Two of the international queens highlighted in Bruk Out! — Poland’s Ale Camara and Japan’s Manami “Pinky” Hirano — show dancehall as a uniting force, despite racial and cultural differences. “Ale said to me, ‘I am a whitey when they see me [down in Jamaica], then I start dancing and everything is just broken down,” McKenna says. “I think that’s the appeal for the Japanese girls too [there’s an active Japanese dancehall scene in Tokyo and beyond], because their culture is very different from Jamaican culture. They come from all over, and they feel at home — they feel free.”

Bianca “Famous Red” Watt, the film’s Jamaican-born, Bronx-based queen, flaunts her plus-size form as a point of confidence in her explosive dance moves, not a cause of shame. In the film’s trailer (above), she’s seen gorgeously posing on the beach in a red bikini, giving approximately zero fucks about hiding. It’s a brazen kind of positive body image and, yes, sexuality that American popular culture could stand to normalize.

“Bianca said to me, ‘When you’re in Jamaica, you can be fat, you can be skinny,’” McKenna says. “A couple of the other girls [in the film] said this too — people there don’t look at fat girls and say, ‘You can’t do anything,’ like they do here [in America]. They have another word to describe them. When she’s in Jamaica, Bianca calls herself ‘fluffy.’ There’s this cute scene where she’s walking around the competition introducing herself to people, and she says, ‘I’m gonna win this year, a fluffy can bend up too’ — as in, fat girls can dance too.”

Despite the apparent differences between these women (as well as the film’s final character, Italy’s popular Alessandra “AleVanille” Traversari), McKenna found that there was virtually no girl-on-girl enmity among the competitors. “I tried to drum up a ton of drama because I thought I should, but it did not work,” she says. “I thought that they would be more cutthroat, more drama during the competition. I had this real reality TV line of questioning for them, and they kept answering me in this funny way, like, ‘Uhhh no, she’s a great dancer, I love her, she did this one move last year that was awesome!’ I thought, too, that the Jamaicans would say, for example, ‘Oh, the Japanese need to get out of town, they’re gonna take over the contest.’ But it was more like, ‘The Japanese dancers are great! They get the routines down, they’re the most choreographed, and they are always so polite.’ Then you ask the Japanese about the Jamaicans and they say, ‘Oh, the Jamaicans are so cool! We have mad respect for them because they started this whole thing, and we’ll never be as cool as them.’ So everyone’s just super reverent and respectful.”
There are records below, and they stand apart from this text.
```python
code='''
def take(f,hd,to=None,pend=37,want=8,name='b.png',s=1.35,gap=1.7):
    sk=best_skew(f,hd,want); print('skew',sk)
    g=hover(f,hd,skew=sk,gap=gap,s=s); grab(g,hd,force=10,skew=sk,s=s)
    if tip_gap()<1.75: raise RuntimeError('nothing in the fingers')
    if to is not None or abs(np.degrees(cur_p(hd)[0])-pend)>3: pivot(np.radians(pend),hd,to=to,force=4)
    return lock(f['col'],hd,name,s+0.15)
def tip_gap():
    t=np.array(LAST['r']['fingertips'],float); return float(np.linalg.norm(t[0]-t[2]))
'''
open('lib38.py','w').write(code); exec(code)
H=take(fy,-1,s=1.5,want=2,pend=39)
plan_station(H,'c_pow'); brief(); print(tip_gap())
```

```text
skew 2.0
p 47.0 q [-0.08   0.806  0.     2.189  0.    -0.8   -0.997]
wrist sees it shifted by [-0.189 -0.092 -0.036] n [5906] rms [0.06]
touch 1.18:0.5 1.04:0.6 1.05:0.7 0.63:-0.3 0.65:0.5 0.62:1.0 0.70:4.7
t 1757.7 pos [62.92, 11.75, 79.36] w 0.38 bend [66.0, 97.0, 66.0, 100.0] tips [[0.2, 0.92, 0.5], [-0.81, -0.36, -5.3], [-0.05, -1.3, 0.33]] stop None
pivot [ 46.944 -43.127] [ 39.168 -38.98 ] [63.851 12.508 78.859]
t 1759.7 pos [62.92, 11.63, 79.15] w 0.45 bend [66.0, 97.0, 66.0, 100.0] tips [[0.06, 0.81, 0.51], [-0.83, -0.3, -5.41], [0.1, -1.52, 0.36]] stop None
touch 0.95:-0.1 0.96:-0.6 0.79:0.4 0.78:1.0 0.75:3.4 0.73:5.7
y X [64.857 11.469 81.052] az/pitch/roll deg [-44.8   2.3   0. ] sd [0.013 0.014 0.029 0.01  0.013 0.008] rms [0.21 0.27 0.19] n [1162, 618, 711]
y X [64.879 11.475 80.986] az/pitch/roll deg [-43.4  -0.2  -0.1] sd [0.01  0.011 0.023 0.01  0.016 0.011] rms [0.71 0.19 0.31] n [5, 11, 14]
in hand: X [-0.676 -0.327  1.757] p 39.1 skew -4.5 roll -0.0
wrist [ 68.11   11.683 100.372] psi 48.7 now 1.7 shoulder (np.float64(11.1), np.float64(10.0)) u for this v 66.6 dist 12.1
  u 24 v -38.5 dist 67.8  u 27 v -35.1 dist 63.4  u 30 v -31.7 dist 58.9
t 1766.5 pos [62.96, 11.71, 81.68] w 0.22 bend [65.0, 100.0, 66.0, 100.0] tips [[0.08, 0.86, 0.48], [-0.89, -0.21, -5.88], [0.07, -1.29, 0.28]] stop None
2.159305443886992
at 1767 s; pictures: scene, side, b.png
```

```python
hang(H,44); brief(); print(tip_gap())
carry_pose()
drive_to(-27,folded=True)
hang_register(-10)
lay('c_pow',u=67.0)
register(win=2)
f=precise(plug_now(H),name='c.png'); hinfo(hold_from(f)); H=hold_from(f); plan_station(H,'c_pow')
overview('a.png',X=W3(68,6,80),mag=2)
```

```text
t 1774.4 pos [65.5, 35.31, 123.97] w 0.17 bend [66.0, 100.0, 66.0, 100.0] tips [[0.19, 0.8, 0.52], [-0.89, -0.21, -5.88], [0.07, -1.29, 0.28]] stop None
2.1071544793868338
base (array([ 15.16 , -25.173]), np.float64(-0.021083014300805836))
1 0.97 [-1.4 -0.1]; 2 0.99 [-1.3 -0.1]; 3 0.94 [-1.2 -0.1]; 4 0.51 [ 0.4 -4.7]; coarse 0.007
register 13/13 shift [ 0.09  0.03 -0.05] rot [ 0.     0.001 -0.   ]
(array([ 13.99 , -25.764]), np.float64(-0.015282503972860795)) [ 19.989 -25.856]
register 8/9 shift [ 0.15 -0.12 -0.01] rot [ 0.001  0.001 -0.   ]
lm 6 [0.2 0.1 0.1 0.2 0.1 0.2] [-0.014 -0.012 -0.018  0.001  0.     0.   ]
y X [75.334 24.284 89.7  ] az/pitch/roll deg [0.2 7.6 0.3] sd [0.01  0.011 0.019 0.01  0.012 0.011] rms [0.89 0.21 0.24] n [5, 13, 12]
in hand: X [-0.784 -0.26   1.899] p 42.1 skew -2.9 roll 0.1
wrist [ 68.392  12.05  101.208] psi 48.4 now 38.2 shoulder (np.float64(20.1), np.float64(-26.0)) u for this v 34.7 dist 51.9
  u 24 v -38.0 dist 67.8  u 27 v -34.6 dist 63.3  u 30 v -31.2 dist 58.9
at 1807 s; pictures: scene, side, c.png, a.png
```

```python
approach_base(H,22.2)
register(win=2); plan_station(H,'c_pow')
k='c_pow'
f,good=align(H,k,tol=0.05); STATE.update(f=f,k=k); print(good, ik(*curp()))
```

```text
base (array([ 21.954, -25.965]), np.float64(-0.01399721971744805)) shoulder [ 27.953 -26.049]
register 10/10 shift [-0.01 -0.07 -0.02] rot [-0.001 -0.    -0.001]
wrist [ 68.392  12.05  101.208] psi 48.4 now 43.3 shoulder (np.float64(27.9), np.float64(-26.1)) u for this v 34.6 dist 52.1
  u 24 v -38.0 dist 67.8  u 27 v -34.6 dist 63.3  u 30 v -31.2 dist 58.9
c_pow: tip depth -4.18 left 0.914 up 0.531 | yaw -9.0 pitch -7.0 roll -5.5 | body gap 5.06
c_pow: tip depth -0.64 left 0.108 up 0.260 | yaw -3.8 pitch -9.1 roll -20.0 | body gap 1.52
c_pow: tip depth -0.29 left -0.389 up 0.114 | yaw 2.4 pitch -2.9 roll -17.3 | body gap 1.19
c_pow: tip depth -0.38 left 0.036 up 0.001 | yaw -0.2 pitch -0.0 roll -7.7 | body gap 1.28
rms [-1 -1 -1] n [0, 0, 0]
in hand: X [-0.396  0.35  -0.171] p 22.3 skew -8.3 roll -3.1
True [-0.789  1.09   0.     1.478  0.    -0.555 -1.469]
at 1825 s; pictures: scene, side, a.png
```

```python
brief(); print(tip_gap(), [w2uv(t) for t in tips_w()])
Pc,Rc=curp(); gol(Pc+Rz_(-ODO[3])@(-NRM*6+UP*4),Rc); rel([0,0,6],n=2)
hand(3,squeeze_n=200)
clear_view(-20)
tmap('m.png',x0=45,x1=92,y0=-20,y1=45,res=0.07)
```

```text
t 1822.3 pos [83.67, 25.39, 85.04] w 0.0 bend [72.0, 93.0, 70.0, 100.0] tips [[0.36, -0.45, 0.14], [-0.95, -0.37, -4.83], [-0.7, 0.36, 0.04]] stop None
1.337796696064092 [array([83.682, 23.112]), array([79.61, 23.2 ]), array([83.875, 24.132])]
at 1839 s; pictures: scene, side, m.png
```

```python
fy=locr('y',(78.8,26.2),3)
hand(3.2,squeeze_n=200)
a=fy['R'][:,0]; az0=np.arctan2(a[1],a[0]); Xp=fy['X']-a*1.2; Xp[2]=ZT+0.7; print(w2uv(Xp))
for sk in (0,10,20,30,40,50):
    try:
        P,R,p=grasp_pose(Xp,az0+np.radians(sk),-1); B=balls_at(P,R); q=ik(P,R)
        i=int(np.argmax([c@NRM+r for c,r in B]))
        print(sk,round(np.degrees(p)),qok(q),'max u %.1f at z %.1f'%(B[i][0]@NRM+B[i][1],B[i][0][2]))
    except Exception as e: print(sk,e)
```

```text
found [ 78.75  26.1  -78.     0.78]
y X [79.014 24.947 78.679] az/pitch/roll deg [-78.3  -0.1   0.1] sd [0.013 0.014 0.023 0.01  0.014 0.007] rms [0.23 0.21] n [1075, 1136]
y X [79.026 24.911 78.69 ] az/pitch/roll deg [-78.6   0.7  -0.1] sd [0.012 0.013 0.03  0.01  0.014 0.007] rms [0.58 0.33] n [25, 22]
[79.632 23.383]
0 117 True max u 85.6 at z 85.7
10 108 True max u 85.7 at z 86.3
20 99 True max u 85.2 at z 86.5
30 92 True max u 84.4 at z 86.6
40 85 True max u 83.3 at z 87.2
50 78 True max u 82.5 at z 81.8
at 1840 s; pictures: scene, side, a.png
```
Japanese Dancehall Queen Pinky, who appears in “Bruk Out!” (photo by Cori McKenna)

McKenna found that the dancehall queens she followed weren’t just open to each other — they were among the most welcoming, least judgmental subculture she’s ever encountered. “They’re easily accessible, they want people to follow them on Facebook — they want to be local celebrities, basically,” McKenna says. “So that makes a lot of sense that they would see cameras and want to be on your TV show or whatever you’re filming. What did surprise me, as we were getting deeper with each of the girls, is that while they’re used to promoting themselves, they’re not used to talking about themselves in an intimate way. So I think they really needed it, in some way. People will ask them, ‘Where do you go dancing? What’re the cool clubs? What do you wear?’ And I’m asking them what their father did, and how they feel about their body image.”

But McKenna seems to need the raunchy, emboldened queens of Bruk Out! as much as they may need an outlet to explain themselves. “Something happened when I started listening to dancehall and seeing these girls,” she says. “I’ll never be able to dance like that, but there’s something about it. I get excited, I get that feeling in my chest: ‘I have to move, I have to dance.'”

The Bruk Out! Kickstarter campaign ends November 13.